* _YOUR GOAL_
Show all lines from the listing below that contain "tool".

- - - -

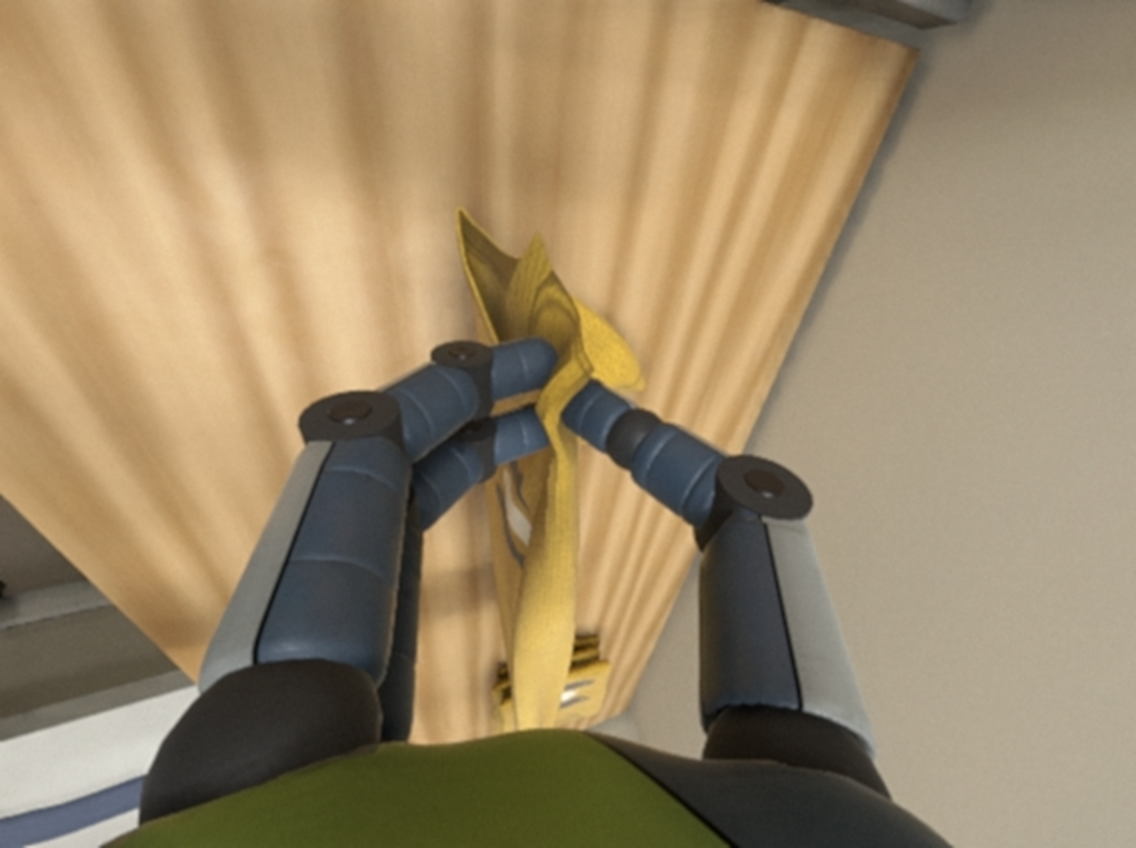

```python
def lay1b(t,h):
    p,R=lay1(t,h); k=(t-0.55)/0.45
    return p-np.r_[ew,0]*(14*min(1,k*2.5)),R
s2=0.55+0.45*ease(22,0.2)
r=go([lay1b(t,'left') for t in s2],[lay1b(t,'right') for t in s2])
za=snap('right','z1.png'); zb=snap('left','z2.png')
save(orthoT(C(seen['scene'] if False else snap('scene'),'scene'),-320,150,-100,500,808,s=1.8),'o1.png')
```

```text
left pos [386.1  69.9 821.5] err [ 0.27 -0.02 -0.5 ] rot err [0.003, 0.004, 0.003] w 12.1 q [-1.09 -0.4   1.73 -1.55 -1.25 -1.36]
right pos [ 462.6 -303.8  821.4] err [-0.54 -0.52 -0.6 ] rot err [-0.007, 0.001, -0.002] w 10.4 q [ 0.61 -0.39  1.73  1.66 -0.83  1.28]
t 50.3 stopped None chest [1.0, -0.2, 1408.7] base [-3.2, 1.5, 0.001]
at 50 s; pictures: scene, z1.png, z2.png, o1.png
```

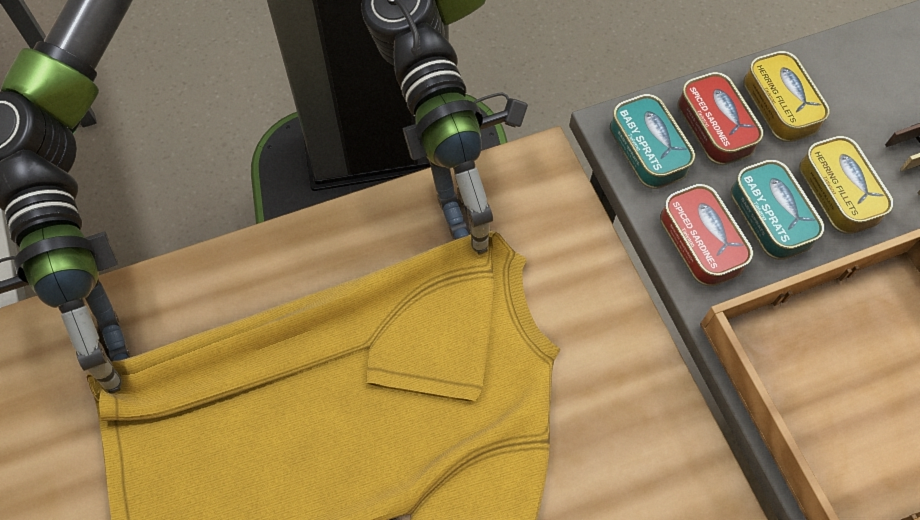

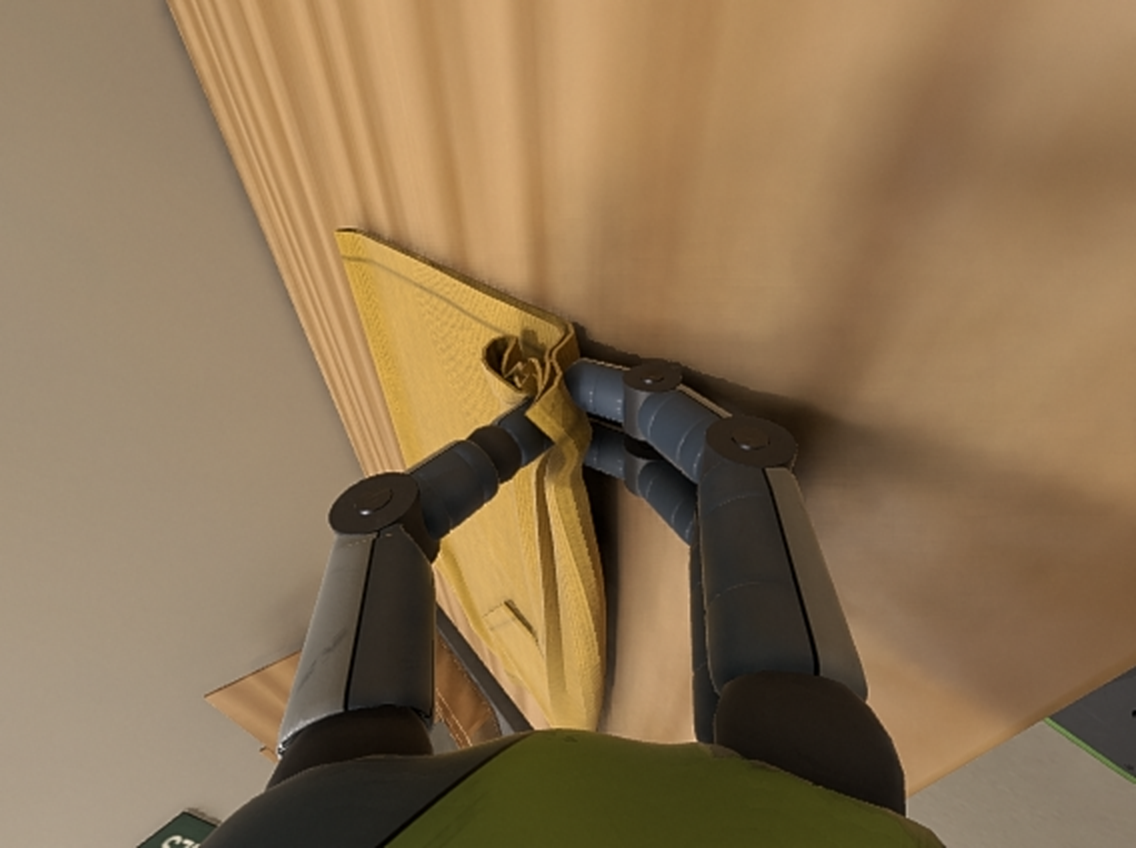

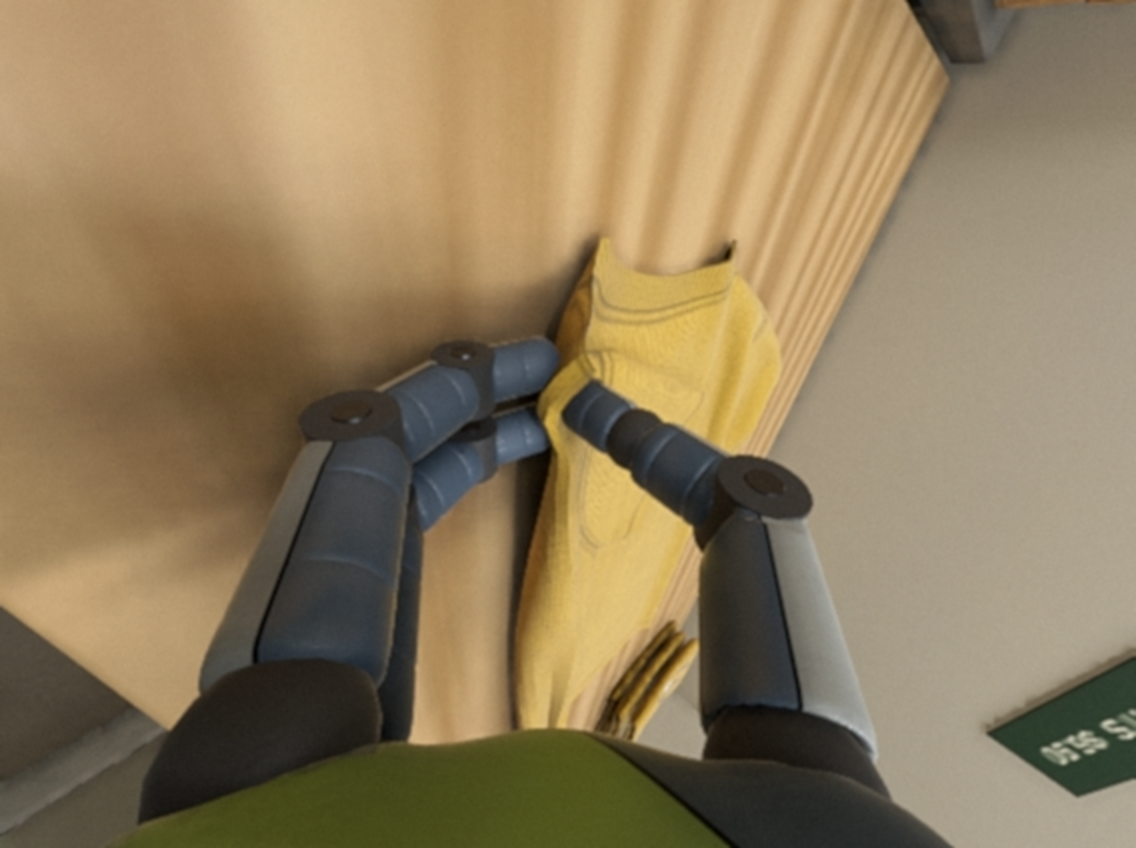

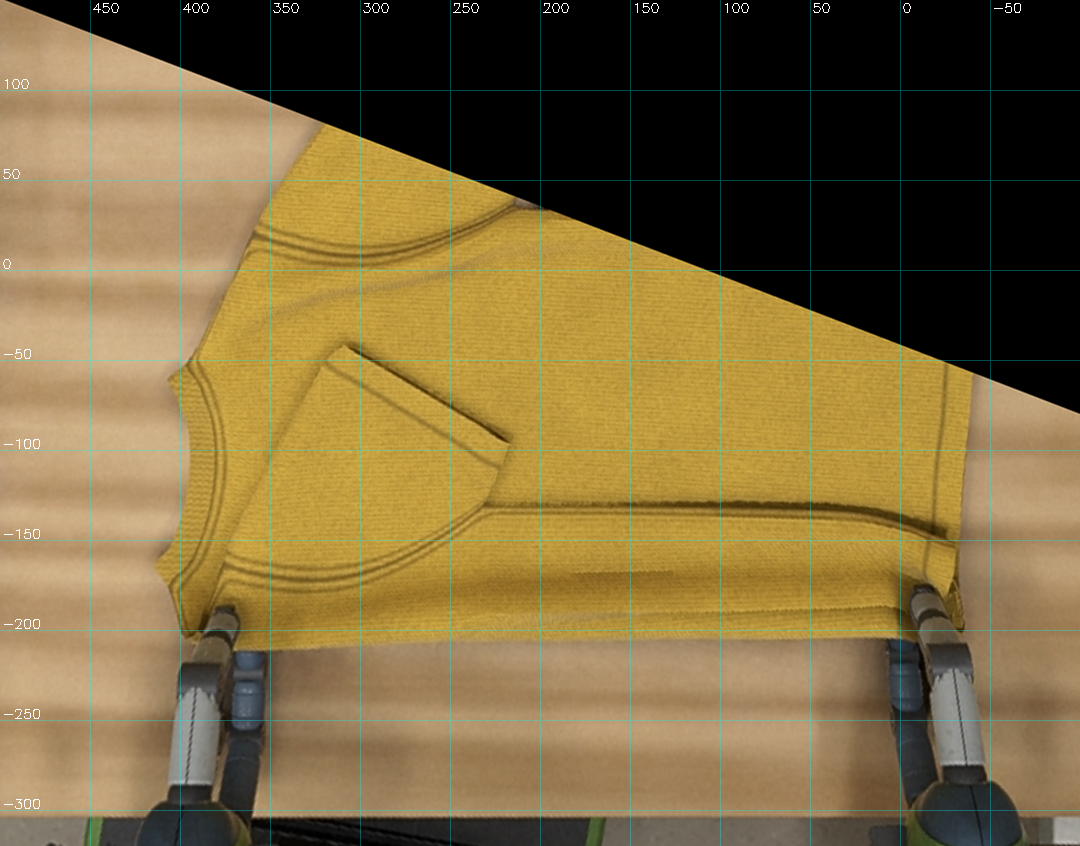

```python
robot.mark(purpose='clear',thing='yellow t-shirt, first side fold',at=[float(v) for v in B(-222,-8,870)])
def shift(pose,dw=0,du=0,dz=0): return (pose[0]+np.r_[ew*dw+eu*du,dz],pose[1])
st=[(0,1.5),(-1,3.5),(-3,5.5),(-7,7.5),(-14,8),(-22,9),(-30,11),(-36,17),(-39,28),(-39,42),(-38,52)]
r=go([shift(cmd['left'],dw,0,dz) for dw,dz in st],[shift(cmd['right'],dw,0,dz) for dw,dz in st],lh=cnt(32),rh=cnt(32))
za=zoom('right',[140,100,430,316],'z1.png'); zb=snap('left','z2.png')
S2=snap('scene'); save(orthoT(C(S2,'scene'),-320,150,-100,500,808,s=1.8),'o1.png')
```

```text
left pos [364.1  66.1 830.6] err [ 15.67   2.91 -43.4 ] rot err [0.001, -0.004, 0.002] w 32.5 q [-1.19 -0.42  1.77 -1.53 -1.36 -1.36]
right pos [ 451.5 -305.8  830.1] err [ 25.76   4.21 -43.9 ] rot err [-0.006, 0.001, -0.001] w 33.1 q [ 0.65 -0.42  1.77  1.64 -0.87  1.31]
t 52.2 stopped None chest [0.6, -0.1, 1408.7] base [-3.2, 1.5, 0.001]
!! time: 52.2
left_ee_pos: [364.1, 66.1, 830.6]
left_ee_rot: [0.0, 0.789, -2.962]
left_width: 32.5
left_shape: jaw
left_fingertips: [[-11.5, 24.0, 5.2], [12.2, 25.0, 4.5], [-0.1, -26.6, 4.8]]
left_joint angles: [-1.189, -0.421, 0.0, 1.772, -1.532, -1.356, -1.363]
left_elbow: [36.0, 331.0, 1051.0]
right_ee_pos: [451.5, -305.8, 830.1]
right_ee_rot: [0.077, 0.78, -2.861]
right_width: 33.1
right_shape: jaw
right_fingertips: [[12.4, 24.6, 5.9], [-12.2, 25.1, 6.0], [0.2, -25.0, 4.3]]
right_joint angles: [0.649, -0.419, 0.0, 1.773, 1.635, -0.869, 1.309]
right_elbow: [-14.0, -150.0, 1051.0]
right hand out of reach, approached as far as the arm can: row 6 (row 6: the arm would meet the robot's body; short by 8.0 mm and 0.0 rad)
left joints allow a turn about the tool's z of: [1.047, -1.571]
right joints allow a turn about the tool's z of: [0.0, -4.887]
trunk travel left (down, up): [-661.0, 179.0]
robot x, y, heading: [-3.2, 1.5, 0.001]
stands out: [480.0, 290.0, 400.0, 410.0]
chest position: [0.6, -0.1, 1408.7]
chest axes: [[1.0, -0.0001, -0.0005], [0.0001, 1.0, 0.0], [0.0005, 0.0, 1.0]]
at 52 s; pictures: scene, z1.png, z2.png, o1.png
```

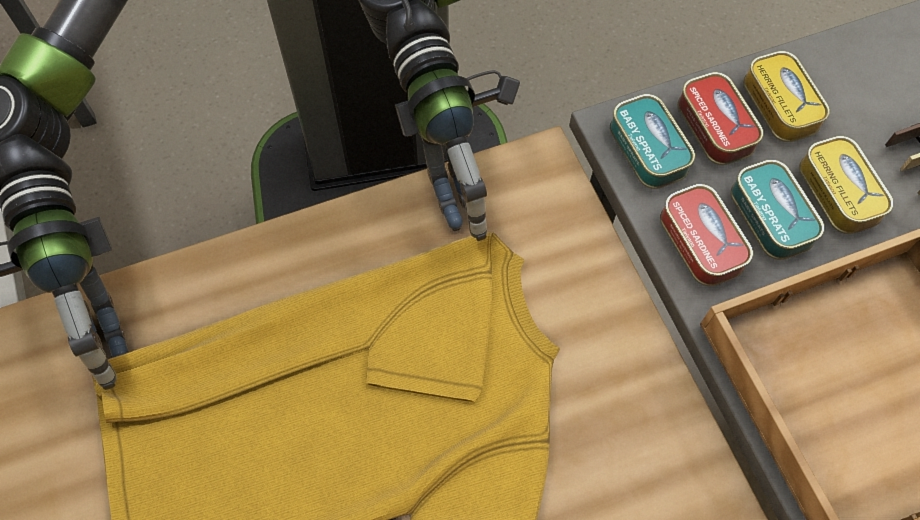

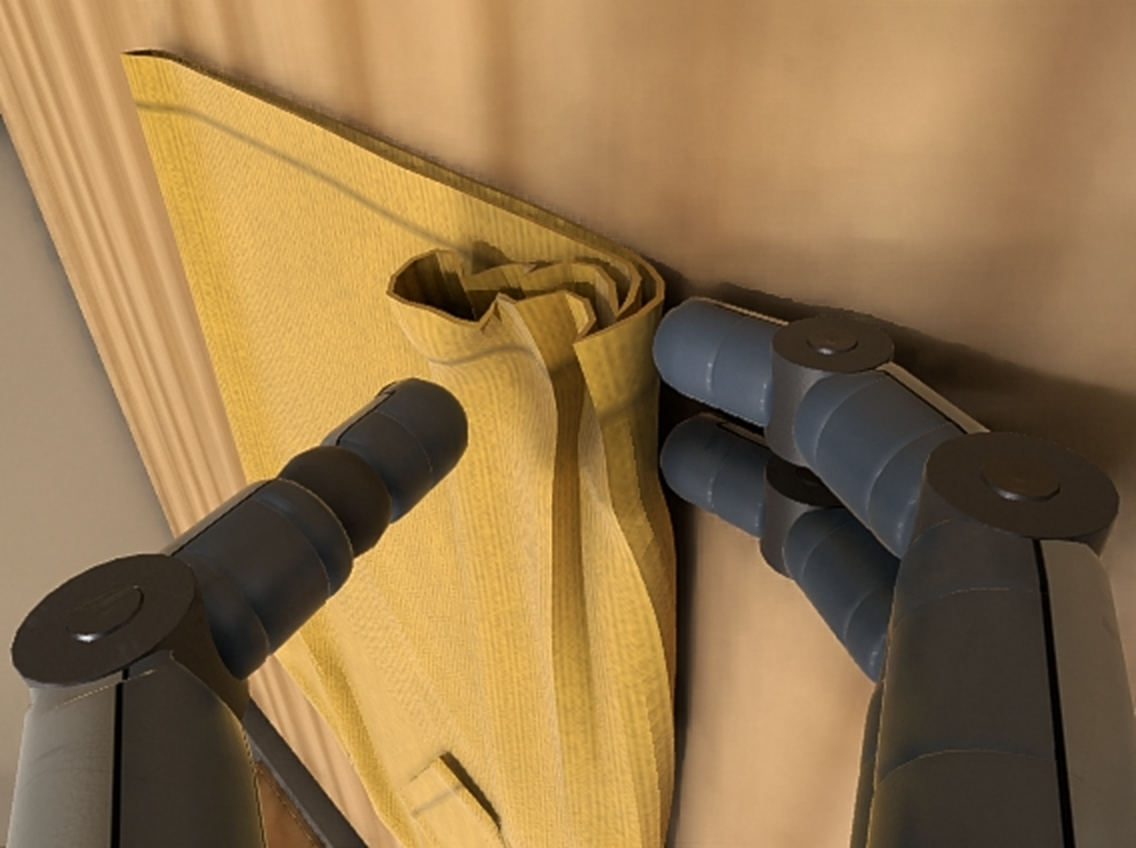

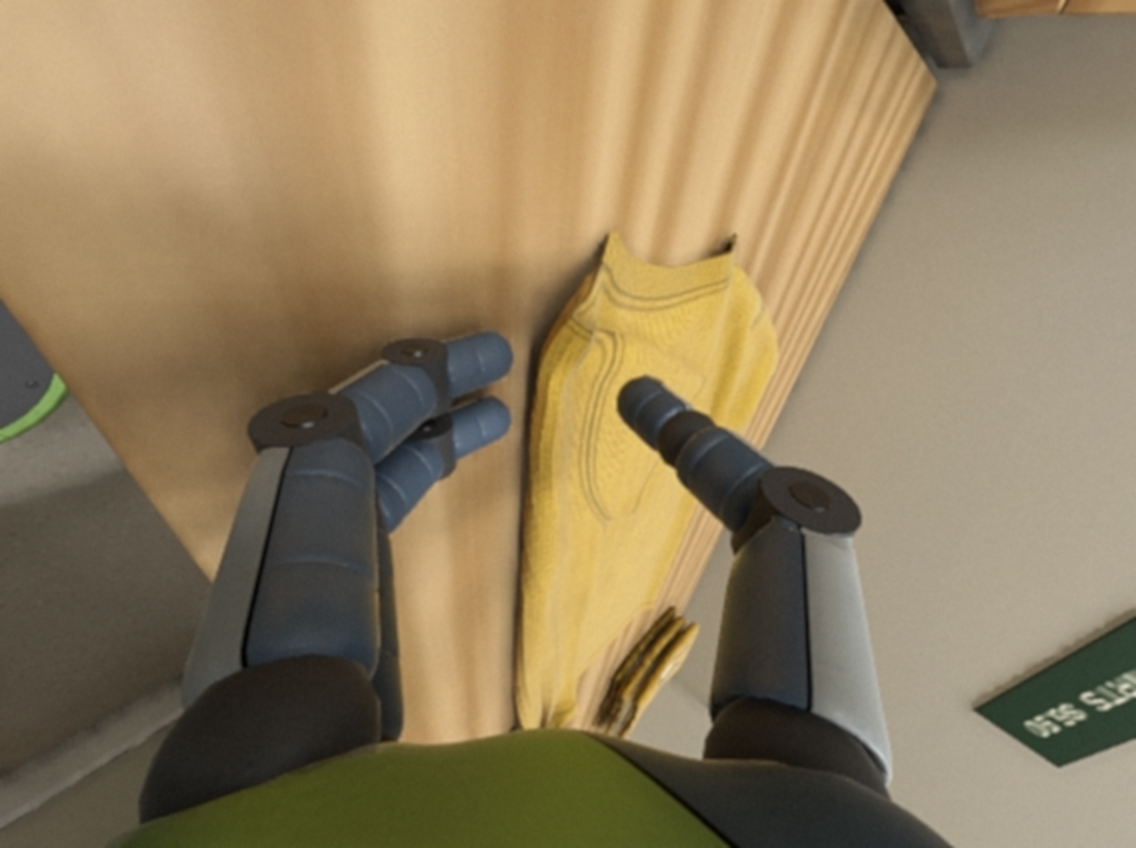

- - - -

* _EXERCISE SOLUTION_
left joints allow a turn about the tool's z of: [1.047, -1.571]
right joints allow a turn about the tool's z of: [0.0, -4.887]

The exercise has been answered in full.